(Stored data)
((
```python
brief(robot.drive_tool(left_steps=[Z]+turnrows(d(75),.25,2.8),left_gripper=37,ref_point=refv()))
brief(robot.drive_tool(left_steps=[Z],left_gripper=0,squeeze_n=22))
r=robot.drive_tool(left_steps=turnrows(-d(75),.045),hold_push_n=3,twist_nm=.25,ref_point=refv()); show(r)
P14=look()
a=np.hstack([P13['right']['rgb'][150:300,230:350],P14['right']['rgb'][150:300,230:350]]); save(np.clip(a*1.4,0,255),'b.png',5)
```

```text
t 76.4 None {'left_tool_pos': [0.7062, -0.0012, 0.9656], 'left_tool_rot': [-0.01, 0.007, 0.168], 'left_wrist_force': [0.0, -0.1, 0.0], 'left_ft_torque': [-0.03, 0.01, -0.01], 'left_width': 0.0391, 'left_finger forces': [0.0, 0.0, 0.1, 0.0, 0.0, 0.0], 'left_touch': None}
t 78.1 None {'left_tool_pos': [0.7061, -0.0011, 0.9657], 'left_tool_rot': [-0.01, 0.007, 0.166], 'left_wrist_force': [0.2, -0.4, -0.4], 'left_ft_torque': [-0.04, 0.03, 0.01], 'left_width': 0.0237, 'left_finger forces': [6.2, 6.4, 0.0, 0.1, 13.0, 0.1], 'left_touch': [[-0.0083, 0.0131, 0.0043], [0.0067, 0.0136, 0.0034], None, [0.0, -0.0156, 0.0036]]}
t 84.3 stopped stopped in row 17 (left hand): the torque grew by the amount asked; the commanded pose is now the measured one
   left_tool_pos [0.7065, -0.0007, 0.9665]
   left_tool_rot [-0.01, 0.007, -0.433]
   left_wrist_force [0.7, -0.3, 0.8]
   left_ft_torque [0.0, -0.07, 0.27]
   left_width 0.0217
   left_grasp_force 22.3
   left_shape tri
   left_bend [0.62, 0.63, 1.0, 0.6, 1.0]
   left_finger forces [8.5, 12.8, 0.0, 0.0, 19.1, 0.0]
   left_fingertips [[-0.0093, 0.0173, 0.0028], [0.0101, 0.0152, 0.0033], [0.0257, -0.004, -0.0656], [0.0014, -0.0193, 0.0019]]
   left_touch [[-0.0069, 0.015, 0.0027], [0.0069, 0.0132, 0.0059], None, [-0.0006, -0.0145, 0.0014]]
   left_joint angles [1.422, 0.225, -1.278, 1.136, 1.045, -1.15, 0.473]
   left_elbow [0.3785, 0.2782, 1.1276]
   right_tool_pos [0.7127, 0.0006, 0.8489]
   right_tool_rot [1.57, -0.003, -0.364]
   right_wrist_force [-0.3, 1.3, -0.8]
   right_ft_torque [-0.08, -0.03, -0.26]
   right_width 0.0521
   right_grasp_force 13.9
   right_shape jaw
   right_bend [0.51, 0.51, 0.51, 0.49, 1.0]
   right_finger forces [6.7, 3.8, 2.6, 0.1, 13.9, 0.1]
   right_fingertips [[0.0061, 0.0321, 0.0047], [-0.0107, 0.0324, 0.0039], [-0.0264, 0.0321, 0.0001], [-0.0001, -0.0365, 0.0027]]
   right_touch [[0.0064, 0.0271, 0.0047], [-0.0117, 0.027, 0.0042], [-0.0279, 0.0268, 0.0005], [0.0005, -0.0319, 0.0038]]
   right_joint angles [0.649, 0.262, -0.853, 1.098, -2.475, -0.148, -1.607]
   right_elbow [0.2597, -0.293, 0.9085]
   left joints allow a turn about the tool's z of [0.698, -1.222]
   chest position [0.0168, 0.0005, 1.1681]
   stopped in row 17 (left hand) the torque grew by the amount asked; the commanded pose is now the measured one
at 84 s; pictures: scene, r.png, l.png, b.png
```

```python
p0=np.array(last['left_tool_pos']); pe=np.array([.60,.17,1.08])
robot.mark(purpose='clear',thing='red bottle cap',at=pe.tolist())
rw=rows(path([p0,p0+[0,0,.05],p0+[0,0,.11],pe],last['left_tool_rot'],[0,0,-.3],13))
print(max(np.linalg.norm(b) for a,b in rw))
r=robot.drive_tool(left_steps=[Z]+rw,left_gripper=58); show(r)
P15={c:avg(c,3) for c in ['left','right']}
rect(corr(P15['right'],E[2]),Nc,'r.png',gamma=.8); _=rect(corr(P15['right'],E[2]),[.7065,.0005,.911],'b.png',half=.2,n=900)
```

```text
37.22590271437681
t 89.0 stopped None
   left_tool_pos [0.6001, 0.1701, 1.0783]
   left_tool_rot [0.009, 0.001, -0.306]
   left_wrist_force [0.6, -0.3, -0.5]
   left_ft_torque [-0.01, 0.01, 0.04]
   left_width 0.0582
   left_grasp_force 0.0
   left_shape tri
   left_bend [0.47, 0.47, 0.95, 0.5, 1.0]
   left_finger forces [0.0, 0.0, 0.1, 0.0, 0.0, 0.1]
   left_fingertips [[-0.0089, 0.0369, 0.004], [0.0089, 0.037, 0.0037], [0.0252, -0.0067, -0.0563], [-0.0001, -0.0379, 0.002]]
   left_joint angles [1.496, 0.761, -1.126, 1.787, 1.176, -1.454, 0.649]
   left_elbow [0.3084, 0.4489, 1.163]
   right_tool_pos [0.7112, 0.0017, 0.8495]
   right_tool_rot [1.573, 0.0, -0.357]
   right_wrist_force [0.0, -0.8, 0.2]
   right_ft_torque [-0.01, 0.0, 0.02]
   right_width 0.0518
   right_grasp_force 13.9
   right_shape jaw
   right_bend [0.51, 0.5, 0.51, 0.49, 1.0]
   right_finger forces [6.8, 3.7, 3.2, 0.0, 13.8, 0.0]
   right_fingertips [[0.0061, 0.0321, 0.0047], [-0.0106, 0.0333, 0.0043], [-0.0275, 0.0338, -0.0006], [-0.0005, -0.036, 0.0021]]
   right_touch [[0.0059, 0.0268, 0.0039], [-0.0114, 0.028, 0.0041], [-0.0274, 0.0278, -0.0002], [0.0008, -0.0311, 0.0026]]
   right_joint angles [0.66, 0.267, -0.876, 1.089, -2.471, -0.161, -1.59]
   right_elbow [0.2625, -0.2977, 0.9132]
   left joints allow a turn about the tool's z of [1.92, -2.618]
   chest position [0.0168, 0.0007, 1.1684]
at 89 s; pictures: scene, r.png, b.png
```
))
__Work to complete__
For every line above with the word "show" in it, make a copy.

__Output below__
r=robot.drive_tool(left_steps=turnrows(-d(75),.045),hold_push_n=3,twist_nm=.25,ref_point=refv()); show(r)
r=robot.drive_tool(left_steps=[Z]+rw,left_gripper=58); show(r)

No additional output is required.